Decorating Quarantine

By Grace Pool

Grace Pool is a hand embroidery and digital media artist living in Salt Lake City. She is the events manager for Sunstone.

 

 

Growing up, I did everything you’re supposed to do as a good Mormon. Sort of.

I remember canning our own grape juice concentrate so we’d have fresh juice all summer. I’d spend a long day with my dad cooking down and concentrating the juice, and then ladling it into giant jars to seal up and store on a shelf in the garage. It was always a wholesome weekend of good Mormon family bonding, made all the more fun by the trip to the neighbor’s vineyard the day before to steal grapes.

I remember eating the vegetables we grew in our backyard—returning to our pioneer roots by tilling the earth and making food grow from nothing. Like alchemy. I also remember sneaking through local orchards to steal the asparagus, pears, and squash we couldn’t grow ourselves—and listening carefully for the steps of a gun-toting farmer so we could make a mad dash for the truck, clutching plastic ice-cream buckets filled with our ill-gotten gain.

I remember spending Sundays bonding with my siblings, not by doing puzzles or visiting extended family, but by returning cans for the five-cent deposit at the Thunderbird grocery store. We wore cutoff jean shorts and shoved can after empty can into the giant vending machine, collecting its paper vouchers, which we added up in our heads to compare with previous hauls. If I could turn those Sunday memories into a scented candle, it would smell like old beer.

I grew up veneered in Mormonism. I knew all the best swears, but never said them aloud. I ordered lemonade at restaurants but drank hot tea at home. I dutifully stood at the pulpit to give talks and recite what sounded to me like an authentic testimony, but as I sat back down, I wondered if everybody else was lying, too. How much Mormon does it take to make it real?

When the pandemic hit, I was terrified. Of everything. I tried to pretend I wasn’t, but my planner went from to-do lists and inspirational quotes to page after page of deep, dark fears; the horrible dreams I’d had; and the pain in my chest I was sure meant I was dying. As the year wore on, I started sleeping stranger and stranger hours, as recorded in the sleep schedule I had started as part of a New Year’s resolution, until I was hardly sleeping at all. I was getting maybe three hours per night when I stopped tracking altogether. The cover image I made for the month of April (usually a bright, cheery painting) said, “April: Just do your best. I love you.”

I was very not okay, but my camera roll insisted on a different story. A perfectly organized desk, a spotless kitchen, fancy home-brewed coffee drinks sipped at a picnic table while my dog chased a frisbee. It was curated. Mormon-mommy-blogged.

I taught myself to sew my own clothing, then threw out half of what I made. I don’t remember if I hated what I made or if I just hated myself, but it felt really good to ruin my own hard work. I finished hand embroidery projects and posted pictures online with light, breezy captions like “Just decorating quarantine.” Then I hid each one in the bottom drawer of my dresser, covered with a sheet.
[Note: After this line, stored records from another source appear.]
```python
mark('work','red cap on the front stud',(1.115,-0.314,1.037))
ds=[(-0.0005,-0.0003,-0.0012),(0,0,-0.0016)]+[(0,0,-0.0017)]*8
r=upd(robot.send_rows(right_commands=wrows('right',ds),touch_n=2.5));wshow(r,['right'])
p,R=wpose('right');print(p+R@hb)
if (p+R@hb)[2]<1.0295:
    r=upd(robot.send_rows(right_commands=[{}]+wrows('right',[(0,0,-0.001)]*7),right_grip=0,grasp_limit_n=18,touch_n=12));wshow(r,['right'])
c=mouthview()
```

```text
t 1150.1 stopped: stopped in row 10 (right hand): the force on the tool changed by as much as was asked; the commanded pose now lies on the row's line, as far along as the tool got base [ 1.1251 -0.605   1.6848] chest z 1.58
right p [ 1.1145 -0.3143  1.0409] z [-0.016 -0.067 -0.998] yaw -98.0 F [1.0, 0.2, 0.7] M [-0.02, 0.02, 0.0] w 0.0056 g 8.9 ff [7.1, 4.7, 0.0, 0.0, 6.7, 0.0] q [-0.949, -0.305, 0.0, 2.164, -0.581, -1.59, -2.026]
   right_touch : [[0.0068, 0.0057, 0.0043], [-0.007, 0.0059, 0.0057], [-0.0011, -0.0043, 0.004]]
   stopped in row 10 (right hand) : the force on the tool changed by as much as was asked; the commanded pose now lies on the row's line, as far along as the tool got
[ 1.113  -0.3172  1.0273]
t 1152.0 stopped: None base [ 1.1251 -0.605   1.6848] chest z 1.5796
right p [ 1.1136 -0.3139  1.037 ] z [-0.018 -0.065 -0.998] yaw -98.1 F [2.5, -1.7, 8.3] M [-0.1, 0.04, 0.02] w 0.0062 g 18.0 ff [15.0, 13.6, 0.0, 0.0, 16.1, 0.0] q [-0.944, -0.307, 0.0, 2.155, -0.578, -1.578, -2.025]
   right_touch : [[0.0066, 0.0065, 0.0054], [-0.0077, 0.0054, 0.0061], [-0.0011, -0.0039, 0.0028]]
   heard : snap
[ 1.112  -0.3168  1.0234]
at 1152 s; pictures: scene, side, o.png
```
I’d had a lifetime to practice performing perfection, and I had entered myself into the perfection Olympics during a global pandemic. I recorded a video of myself grinning ear to ear as I drove my dog to the park with the windows down, my hair whipping around. Then I went home, turned off all the lights, and stared out the window for a few hours. I cooked elaborate meals that I photographed but didn’t eat. I was spending every ounce of my energy making my life look right, and none of it on making sure it actually was.

In July 2020, I organized the virtual Sunstone Symposium, and the planning nearly killed me. After the symposium was over, I spent an entire day scrolling through all the chat boards that had popped up on the conference platform, reading stories from people who had connected with their Mormon roots in a true and healing way. And I got really angry. All I had pulled from the wreckage of my Mormonism was knowing how to pretend I was something else, as attested to by my Instagram account. Was that really all I could salvage? A way to make myself miserable? There had to be more.

So I made a list of the best things I associated with growing up Mormon: making a house into a home, growing my own food, genuine acts of service, family. It had been years since I’d considered myself Mormon in any real way, but I wrapped these things around myself just to see how they felt.

That night, I dusted off a pile of neglected art and hung it on my bedroom wall. I spent a day baking fresh bread and delivering it to neighbors and friends. I sewed masks for friends, embroidering swear words on the inside. I felt lighter as I dropped them off at the post office. I cried on the phone to a friend and didn’t stop out of embarrassment when they comforted me. I sold my condo and bought a house with a yard big enough for a small garden. I grew cucumbers and canned pickles. I started to sleep again.

I don’t know if I’m Mormon, or if I ever really was. But the bits and pieces I salvaged from it have given me some warmth. I don’t steal produce anymore, but I do dance through my kitchen with my partner while we wait for the latest adventure in canning to finish processing. I don’t spend every weekend recycling with my siblings, but I do go on long walks around the park, holding the little family I’ve built in my heart while I walk beside them, glad to have them for eternity.